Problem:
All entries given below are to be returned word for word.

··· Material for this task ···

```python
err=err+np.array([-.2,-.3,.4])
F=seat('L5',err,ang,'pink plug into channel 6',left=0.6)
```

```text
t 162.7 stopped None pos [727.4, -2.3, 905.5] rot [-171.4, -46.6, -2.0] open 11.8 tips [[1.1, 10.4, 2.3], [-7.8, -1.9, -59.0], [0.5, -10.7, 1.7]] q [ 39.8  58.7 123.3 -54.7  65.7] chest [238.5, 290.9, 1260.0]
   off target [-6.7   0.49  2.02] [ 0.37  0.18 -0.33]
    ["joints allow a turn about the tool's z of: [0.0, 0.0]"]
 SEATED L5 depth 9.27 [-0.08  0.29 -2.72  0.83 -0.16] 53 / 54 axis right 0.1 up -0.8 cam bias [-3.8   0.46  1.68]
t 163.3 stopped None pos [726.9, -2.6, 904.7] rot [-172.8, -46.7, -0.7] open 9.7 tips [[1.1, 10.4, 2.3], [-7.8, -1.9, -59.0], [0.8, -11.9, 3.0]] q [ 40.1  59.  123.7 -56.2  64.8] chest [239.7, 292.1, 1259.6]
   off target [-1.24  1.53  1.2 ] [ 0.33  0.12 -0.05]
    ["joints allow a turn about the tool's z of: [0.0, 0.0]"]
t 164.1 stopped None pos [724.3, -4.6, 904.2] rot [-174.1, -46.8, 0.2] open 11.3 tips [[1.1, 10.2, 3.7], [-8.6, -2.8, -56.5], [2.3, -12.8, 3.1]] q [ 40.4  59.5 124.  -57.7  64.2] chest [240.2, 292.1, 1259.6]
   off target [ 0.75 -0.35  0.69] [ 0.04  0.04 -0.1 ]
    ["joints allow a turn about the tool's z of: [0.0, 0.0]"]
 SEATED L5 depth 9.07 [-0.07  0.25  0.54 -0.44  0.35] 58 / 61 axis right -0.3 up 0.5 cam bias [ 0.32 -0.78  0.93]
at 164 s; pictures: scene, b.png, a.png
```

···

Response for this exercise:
```python
err=err+np.array([-.2,-.3,.4])
F=seat('L5',err,ang,'pink plug into channel 6',left=0.6)
```

```text
t 162.7 stopped None pos [727.4, -2.3, 905.5] rot [-171.4, -46.6, -2.0] open 11.8 tips [[1.1, 10.4, 2.3], [-7.8, -1.9, -59.0], [0.5, -10.7, 1.7]] q [ 39.8  58.7 123.3 -54.7  65.7] chest [238.5, 290.9, 1260.0]
   off target [-6.7   0.49  2.02] [ 0.37  0.18 -0.33]
    ["joints allow a turn about the tool's z of: [0.0, 0.0]"]
 SEATED L5 depth 9.27 [-0.08  0.29 -2.72  0.83 -0.16] 53 / 54 axis right 0.1 up -0.8 cam bias [-3.8   0.46  1.68]
t 163.3 stopped None pos [726.9, -2.6, 904.7] rot [-172.8, -46.7, -0.7] open 9.7 tips [[1.1, 10.4, 2.3], [-7.8, -1.9, -59.0], [0.8, -11.9, 3.0]] q [ 40.1  59.  123.7 -56.2  64.8] chest [239.7, 292.1, 1259.6]
   off target [-1.24  1.53  1.2 ] [ 0.33  0.12 -0.05]
    ["joints allow a turn about the tool's z of: [0.0, 0.0]"]
t 164.1 stopped None pos [724.3, -4.6, 904.2] rot [-174.1, -46.8, 0.2] open 11.3 tips [[1.1, 10.2, 3.7], [-8.6, -2.8, -56.5], [2.3, -12.8, 3.1]] q [ 40.4  59.5 124.  -57.7  64.2] chest [240.2, 292.1, 1259.6]
   off target [ 0.75 -0.35  0.69] [ 0.04  0.04 -0.1 ]
    ["joints allow a turn about the tool's z of: [0.0, 0.0]"]
 SEATED L5 depth 9.07 [-0.07  0.25  0.54 -0.44  0.35] 58 / 61 axis right -0.3 up 0.5 cam bias [ 0.32 -0.78  0.93]
at 164 s; pictures: scene, b.png, a.png
```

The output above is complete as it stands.